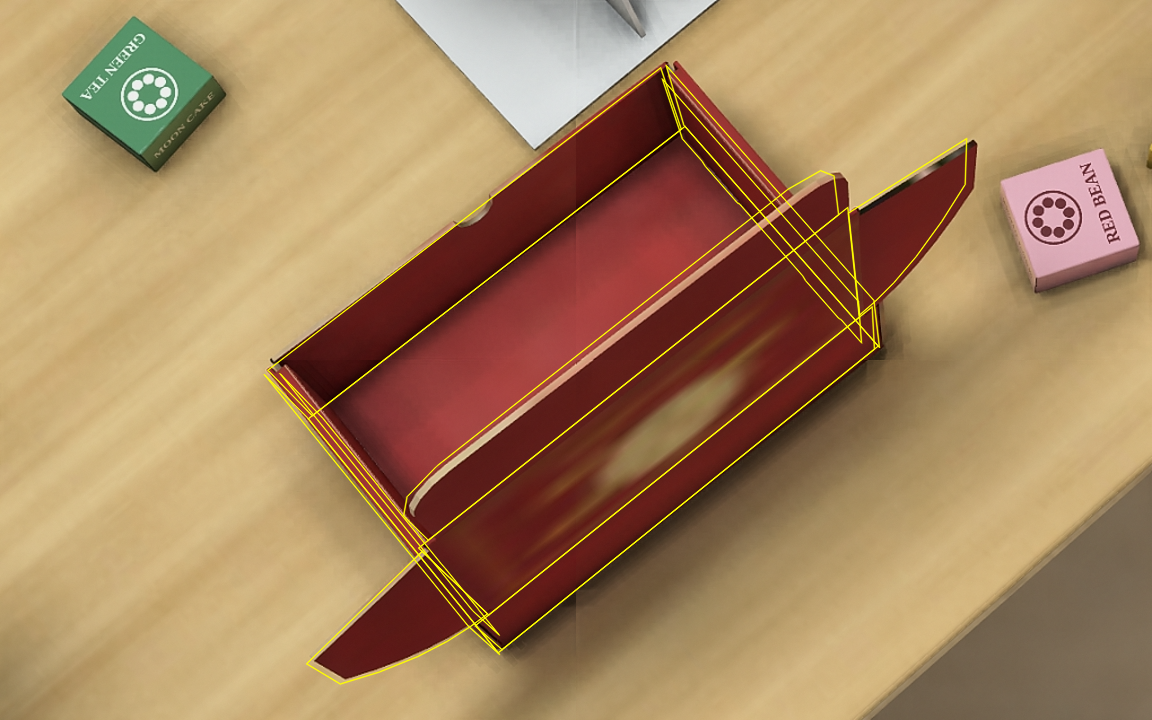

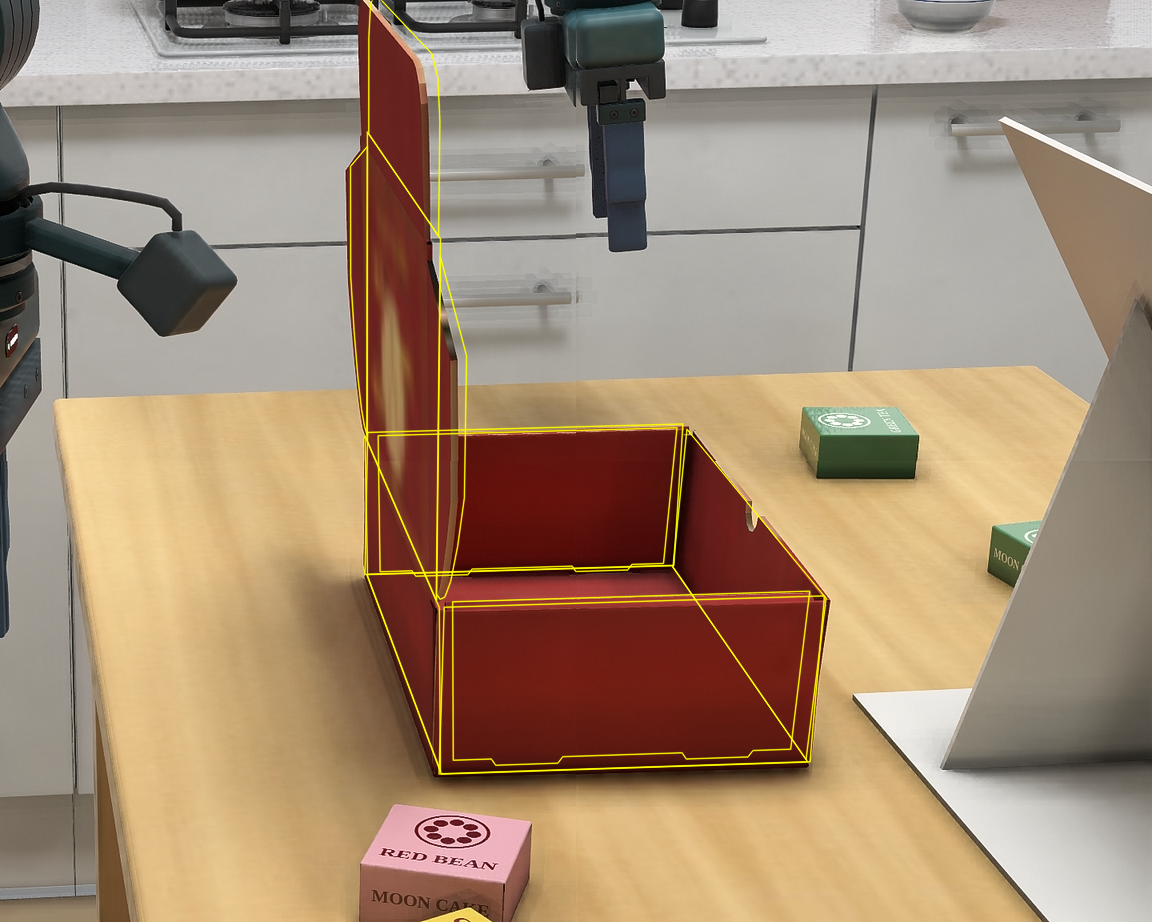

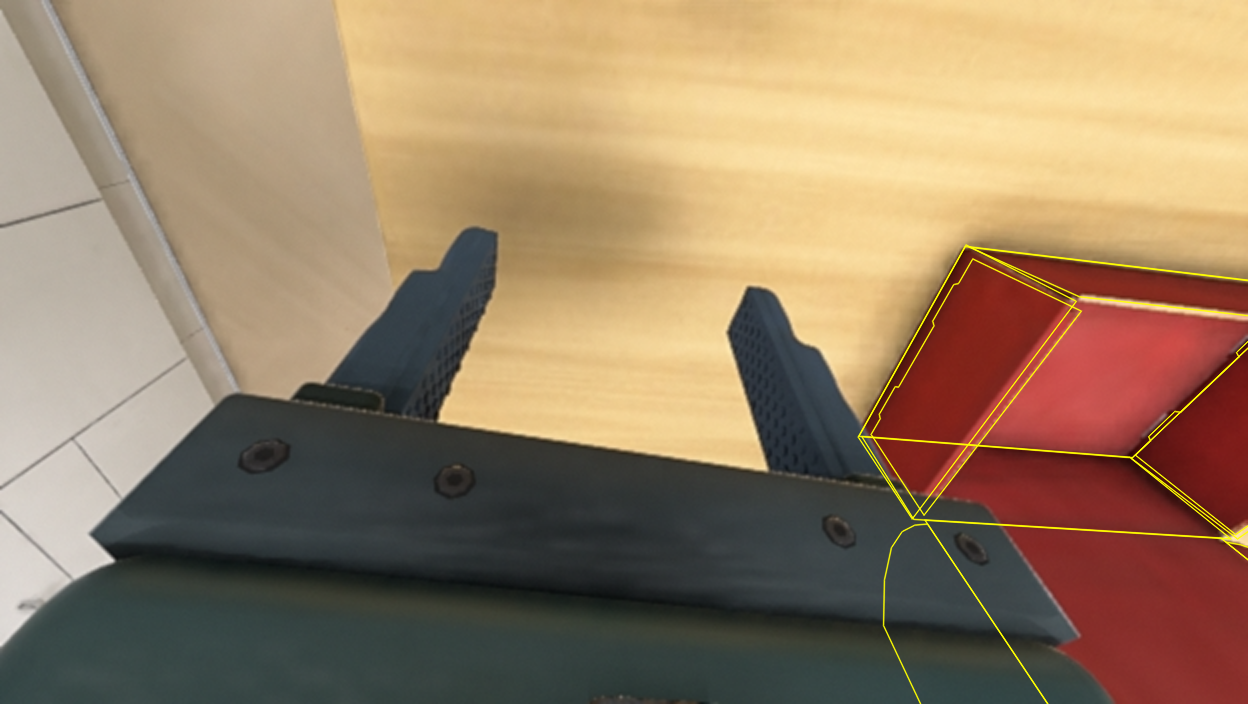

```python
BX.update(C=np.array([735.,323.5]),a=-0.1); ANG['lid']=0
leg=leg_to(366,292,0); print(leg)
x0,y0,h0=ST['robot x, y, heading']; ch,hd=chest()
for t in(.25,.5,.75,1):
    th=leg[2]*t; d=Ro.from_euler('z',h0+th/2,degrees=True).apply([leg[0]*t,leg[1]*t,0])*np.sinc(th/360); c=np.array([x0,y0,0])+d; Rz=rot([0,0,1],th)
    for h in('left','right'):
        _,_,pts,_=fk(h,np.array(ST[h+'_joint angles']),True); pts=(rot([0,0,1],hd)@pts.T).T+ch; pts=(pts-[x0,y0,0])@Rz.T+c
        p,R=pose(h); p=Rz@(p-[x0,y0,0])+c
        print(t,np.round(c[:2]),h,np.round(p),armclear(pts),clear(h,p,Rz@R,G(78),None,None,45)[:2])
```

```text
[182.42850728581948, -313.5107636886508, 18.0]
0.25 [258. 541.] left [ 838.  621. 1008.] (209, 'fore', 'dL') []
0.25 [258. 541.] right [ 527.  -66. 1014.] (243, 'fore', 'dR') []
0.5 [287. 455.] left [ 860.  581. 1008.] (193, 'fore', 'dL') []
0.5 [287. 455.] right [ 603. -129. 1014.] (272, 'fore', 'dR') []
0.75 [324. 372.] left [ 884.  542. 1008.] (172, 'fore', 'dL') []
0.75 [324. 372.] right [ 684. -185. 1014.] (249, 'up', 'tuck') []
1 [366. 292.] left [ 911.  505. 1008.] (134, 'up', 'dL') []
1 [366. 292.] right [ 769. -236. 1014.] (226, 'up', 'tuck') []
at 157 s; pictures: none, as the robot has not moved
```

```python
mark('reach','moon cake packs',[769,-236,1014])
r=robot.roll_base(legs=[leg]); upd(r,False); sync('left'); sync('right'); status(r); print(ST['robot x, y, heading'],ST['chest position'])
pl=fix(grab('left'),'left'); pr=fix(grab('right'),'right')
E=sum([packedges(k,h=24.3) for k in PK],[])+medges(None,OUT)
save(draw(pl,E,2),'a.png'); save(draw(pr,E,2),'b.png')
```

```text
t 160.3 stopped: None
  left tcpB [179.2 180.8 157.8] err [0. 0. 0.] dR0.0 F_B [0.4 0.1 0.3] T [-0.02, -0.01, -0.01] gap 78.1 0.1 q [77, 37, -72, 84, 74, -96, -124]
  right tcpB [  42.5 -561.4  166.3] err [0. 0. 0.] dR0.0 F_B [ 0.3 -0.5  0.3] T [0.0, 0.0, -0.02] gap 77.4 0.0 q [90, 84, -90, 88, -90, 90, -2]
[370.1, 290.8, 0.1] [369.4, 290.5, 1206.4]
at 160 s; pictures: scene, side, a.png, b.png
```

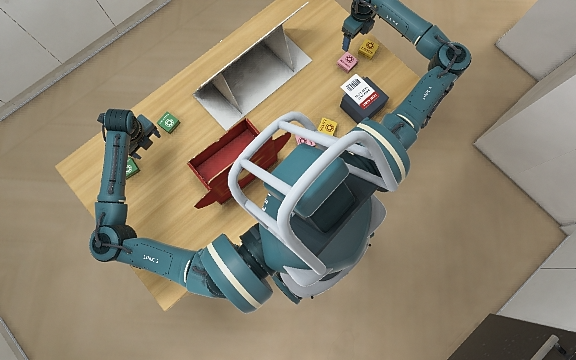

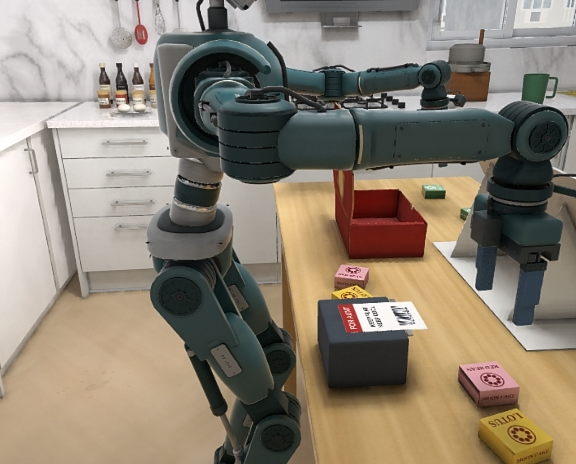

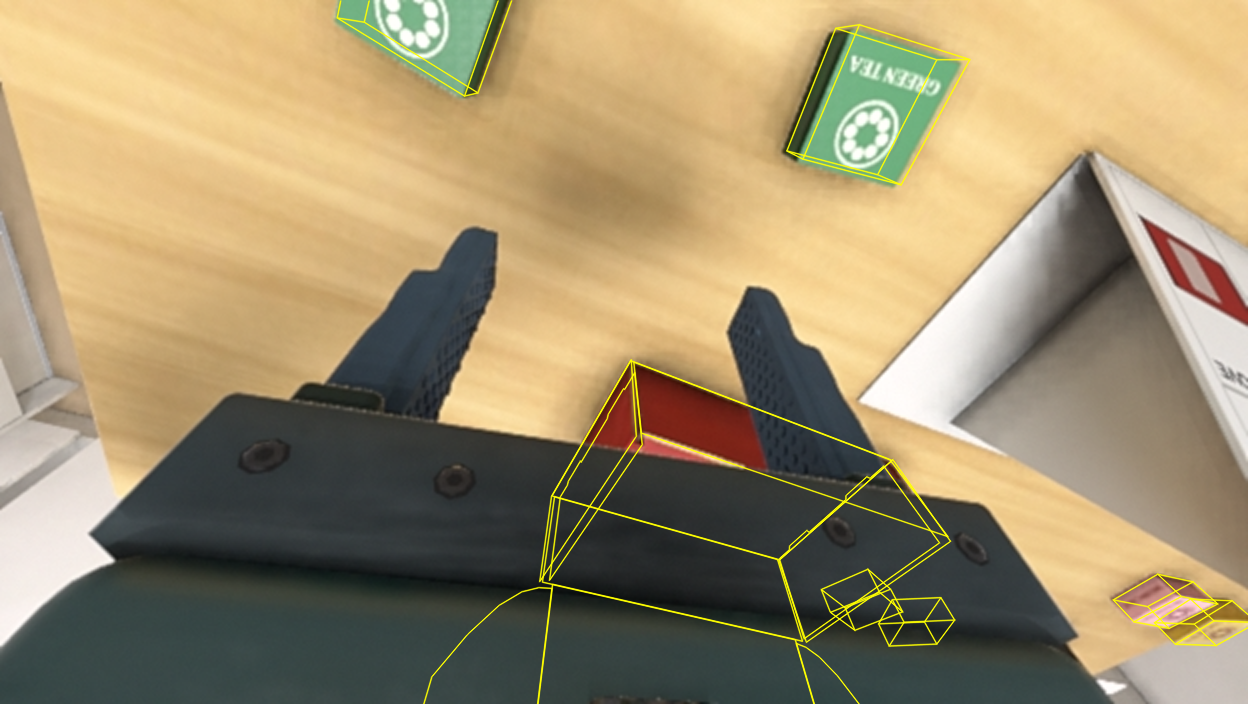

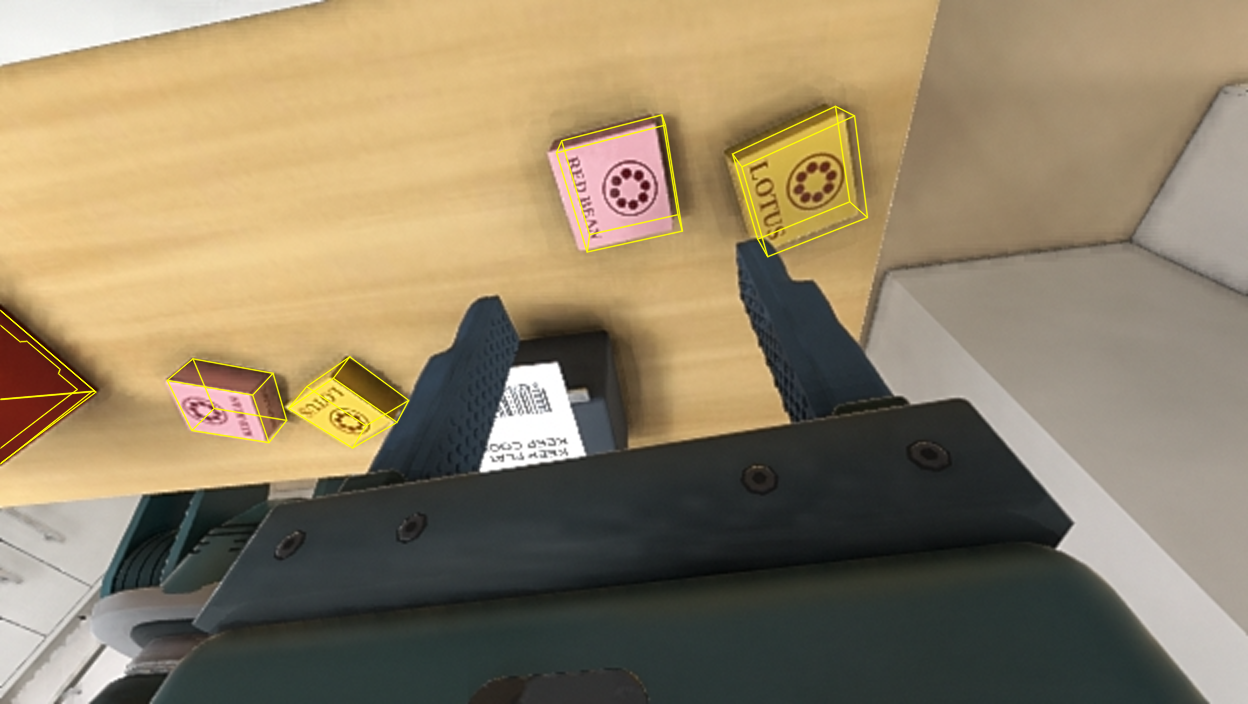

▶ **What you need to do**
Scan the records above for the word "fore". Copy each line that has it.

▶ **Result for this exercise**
0.25 [258. 541.] left [ 838.  621. 1008.] (209, 'fore', 'dL') []
0.25 [258. 541.] right [ 527.  -66. 1014.] (243, 'fore', 'dR') []
0.5 [287. 455.] left [ 860.  581. 1008.] (193, 'fore', 'dL') []
0.5 [287. 455.] right [ 603. -129. 1014.] (272, 'fore', 'dR') []
0.75 [324. 372.] left [ 884.  542. 1008.] (172, 'fore', 'dL') []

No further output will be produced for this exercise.